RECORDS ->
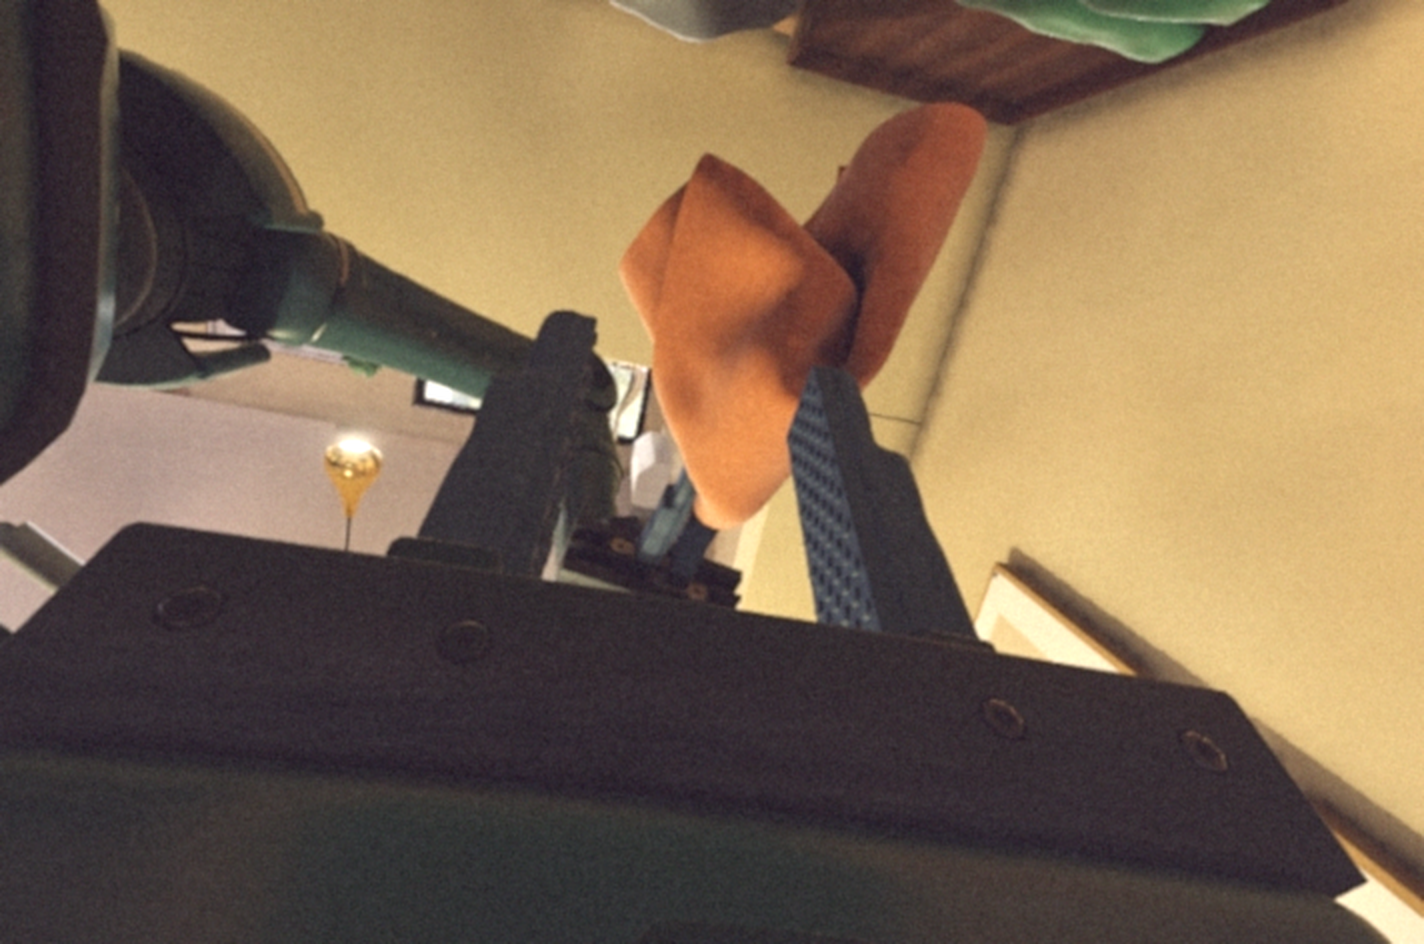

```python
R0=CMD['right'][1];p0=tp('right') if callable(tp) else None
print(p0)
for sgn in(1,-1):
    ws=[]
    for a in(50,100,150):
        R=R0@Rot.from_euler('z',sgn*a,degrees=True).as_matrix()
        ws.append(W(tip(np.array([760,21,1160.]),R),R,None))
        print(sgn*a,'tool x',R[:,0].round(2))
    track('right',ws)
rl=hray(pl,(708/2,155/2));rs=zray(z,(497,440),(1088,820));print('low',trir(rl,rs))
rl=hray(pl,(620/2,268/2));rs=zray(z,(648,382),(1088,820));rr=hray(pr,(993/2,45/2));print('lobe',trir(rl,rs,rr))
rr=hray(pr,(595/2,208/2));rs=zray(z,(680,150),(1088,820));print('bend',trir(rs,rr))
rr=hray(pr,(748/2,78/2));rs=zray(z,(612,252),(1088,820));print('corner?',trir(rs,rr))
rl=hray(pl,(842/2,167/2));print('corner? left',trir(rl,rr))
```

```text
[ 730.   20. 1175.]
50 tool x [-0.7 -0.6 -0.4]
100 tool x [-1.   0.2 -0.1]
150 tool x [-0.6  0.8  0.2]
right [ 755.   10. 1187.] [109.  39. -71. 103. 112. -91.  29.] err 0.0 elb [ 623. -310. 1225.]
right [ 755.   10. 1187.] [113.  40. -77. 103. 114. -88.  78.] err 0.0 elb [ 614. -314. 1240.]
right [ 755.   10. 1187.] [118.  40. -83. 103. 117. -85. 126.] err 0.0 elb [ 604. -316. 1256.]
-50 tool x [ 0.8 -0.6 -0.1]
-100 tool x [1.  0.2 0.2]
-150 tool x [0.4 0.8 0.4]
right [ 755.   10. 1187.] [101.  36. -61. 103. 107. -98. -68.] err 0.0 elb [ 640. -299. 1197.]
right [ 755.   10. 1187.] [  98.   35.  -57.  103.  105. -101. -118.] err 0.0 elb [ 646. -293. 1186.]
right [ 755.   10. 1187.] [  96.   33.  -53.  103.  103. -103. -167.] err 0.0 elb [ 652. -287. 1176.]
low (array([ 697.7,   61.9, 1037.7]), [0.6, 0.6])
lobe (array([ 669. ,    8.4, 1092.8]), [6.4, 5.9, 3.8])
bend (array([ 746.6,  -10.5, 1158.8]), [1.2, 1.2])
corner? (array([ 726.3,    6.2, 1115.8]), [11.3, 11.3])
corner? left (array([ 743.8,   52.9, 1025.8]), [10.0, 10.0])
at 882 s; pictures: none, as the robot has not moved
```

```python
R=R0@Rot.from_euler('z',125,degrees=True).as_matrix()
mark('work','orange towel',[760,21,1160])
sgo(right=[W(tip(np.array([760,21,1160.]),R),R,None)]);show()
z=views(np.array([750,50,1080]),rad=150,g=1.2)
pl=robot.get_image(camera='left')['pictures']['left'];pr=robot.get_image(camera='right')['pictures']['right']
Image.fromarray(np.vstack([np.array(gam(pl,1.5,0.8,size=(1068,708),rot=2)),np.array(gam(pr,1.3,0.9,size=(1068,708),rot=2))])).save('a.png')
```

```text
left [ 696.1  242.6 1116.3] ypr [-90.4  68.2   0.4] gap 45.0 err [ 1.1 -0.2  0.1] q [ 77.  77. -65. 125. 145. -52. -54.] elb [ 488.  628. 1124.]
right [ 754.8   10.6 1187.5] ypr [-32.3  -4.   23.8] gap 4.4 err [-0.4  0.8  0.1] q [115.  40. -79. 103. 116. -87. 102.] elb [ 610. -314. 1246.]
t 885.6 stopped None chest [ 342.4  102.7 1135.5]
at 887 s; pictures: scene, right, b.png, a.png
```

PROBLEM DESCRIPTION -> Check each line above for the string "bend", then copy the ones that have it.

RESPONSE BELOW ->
rr=hray(pr,(595/2,208/2));rs=zray(z,(680,150),(1088,820));print('bend',trir(rs,rr))
bend (array([ 746.6,  -10.5, 1158.8]), [1.2, 1.2])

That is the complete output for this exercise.